Comment by nzoschke
18 hours ago
I’ve rediscovered plain old CGI as a great way for users to “vibe code” custom pages on our platform. [1]
The scenario is we have our first party task lists and data viewers, but often users want to highly customize it. Say build a Kanban view or a custom dashboard with data filters and charts.
The box has a coding agent which means the user can code anything vs us building traditional report builder tools.
Go’s stdlib has good support on both the server side and user space. The coding agent makes a page-name/main.go that talks CGI and the server delegates requests to it.
It’s all “person scale” data and page views so no real need to optimize with fast CGI even.
What’s old is new again for agents!
Do be aware that CGI, unlike FastCGI, has a pretty big footgun due to the use of environment variables to convey HTTP headers: https://httpoxy.org/
Go's CGI server implementation doesn't set $HTTP_PROXY so you're safe from that, but I still don't love how CGI uses environment variables.
> I still don't love how CGI uses environment variables.

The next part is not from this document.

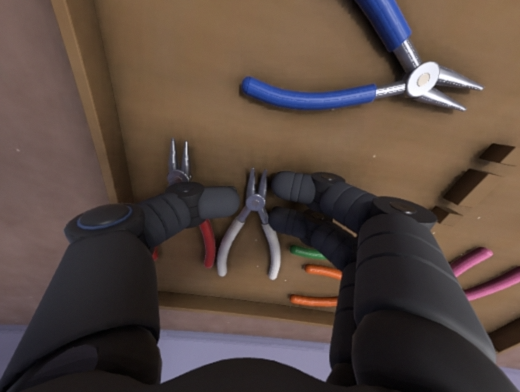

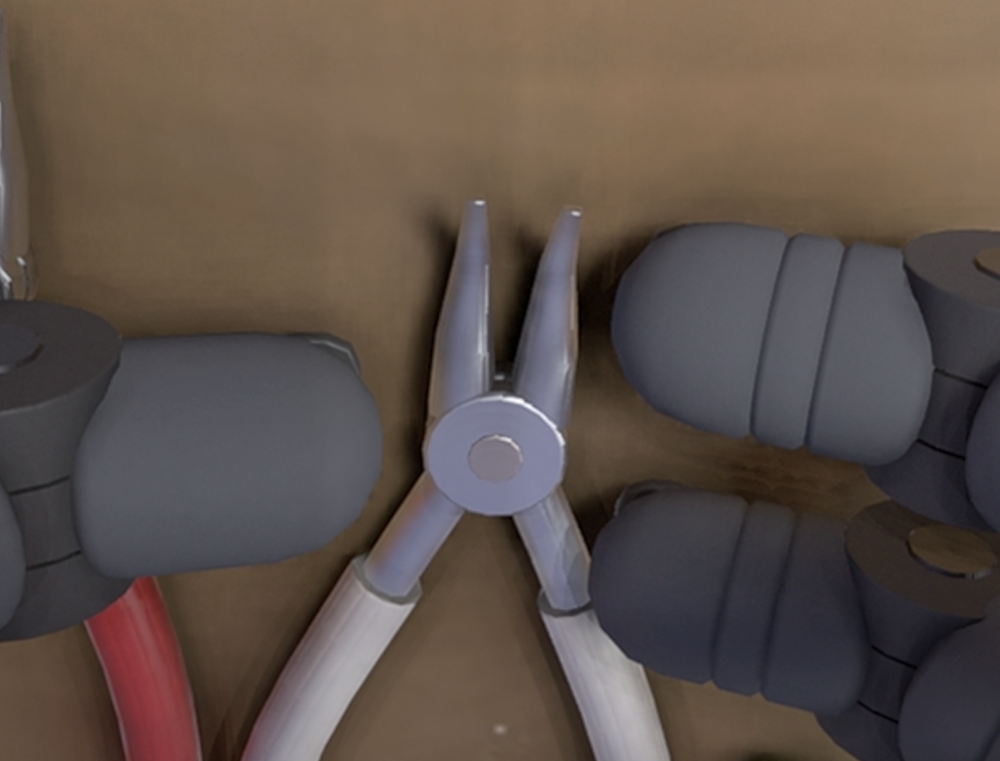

Neither do I. They really only make sense in the context of a request which was actually to a CGI script resident in a document root - they're an exceptionally awkward way of describing other HTTP requests, especially ones which aren't being served from a document root. And there's a lot of information lost in translation, like the order and original capitalization of HTTP headers. (Not that these things are supposed to matter, but still.)